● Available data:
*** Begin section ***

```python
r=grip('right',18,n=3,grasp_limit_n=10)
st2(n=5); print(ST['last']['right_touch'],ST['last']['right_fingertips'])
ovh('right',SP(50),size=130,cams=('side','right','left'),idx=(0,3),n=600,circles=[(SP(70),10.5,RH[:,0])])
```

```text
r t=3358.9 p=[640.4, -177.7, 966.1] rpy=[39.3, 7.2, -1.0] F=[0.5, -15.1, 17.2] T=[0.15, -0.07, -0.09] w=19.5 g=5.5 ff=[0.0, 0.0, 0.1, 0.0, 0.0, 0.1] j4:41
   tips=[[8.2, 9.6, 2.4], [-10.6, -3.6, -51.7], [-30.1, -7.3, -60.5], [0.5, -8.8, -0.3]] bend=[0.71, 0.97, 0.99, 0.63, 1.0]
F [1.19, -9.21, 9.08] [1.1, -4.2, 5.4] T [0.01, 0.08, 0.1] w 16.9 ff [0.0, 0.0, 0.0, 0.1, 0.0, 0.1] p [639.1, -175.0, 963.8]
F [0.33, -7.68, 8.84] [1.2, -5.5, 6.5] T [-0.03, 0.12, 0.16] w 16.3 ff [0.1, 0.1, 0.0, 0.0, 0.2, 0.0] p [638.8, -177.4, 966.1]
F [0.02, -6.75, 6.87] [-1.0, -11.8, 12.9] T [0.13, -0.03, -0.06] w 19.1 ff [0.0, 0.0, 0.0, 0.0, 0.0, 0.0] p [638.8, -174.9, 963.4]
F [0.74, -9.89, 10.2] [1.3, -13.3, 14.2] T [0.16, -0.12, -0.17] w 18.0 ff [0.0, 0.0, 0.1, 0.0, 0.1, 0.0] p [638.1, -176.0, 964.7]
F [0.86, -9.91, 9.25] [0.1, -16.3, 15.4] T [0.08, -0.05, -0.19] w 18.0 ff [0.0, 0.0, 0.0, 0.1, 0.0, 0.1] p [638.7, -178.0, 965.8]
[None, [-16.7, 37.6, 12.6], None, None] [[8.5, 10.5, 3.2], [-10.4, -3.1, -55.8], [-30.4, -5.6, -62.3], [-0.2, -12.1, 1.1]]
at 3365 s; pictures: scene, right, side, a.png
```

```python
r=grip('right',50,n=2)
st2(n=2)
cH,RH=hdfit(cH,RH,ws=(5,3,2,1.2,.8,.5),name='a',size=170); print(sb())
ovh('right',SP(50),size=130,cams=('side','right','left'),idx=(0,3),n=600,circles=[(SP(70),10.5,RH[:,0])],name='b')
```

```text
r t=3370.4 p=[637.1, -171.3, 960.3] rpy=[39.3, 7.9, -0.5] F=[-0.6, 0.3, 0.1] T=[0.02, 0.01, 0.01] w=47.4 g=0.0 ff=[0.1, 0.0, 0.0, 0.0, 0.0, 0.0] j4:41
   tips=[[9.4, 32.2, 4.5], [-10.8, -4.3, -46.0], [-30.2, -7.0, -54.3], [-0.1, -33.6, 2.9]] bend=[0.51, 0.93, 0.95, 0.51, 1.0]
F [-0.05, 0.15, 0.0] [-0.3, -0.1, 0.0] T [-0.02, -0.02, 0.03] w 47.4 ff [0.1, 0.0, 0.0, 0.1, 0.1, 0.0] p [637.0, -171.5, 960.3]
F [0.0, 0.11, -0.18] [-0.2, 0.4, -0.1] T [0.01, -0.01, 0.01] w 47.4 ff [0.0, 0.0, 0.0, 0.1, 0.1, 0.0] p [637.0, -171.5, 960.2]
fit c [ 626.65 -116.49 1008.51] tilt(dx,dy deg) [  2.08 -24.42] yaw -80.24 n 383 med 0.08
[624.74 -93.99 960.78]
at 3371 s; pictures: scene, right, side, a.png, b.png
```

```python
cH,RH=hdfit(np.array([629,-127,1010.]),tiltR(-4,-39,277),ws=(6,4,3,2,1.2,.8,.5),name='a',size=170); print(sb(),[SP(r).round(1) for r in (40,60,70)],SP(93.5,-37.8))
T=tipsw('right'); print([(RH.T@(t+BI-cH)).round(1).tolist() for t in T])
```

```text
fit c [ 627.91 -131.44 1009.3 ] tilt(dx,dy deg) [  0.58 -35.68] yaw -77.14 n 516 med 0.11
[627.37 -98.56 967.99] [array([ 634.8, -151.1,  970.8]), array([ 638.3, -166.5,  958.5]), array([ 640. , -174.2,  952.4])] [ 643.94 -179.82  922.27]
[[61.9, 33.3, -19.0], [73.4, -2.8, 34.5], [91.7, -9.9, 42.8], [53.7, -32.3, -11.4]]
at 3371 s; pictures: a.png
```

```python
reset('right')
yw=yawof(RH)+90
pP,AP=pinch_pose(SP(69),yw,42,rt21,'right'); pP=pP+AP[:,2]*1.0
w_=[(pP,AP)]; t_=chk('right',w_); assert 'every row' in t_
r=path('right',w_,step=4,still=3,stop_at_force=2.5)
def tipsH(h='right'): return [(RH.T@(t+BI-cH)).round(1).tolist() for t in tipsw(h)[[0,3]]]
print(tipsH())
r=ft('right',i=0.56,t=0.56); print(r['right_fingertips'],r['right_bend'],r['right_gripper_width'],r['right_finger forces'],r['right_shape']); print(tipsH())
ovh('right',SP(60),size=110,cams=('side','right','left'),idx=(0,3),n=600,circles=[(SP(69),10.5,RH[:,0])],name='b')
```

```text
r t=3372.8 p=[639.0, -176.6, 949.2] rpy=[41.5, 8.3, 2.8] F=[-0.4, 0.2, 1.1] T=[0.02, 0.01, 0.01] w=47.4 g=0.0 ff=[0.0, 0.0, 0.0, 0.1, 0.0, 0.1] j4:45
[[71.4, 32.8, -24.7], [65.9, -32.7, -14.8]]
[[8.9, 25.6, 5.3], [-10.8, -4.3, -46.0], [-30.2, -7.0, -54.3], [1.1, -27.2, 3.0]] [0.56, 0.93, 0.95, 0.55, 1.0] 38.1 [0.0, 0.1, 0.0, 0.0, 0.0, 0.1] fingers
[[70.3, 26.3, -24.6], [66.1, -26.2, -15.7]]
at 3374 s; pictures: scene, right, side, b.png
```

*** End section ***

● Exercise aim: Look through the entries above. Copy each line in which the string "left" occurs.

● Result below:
ovh('right',SP(50),size=130,cams=('side','right','left'),idx=(0,3),n=600,circles=[(SP(70),10.5,RH[:,0])])
ovh('right',SP(50),size=130,cams=('side','right','left'),idx=(0,3),n=600,circles=[(SP(70),10.5,RH[:,0])],name='b')
ovh('right',SP(60),size=110,cams=('side','right','left'),idx=(0,3),n=600,circles=[(SP(69),10.5,RH[:,0])],name='b')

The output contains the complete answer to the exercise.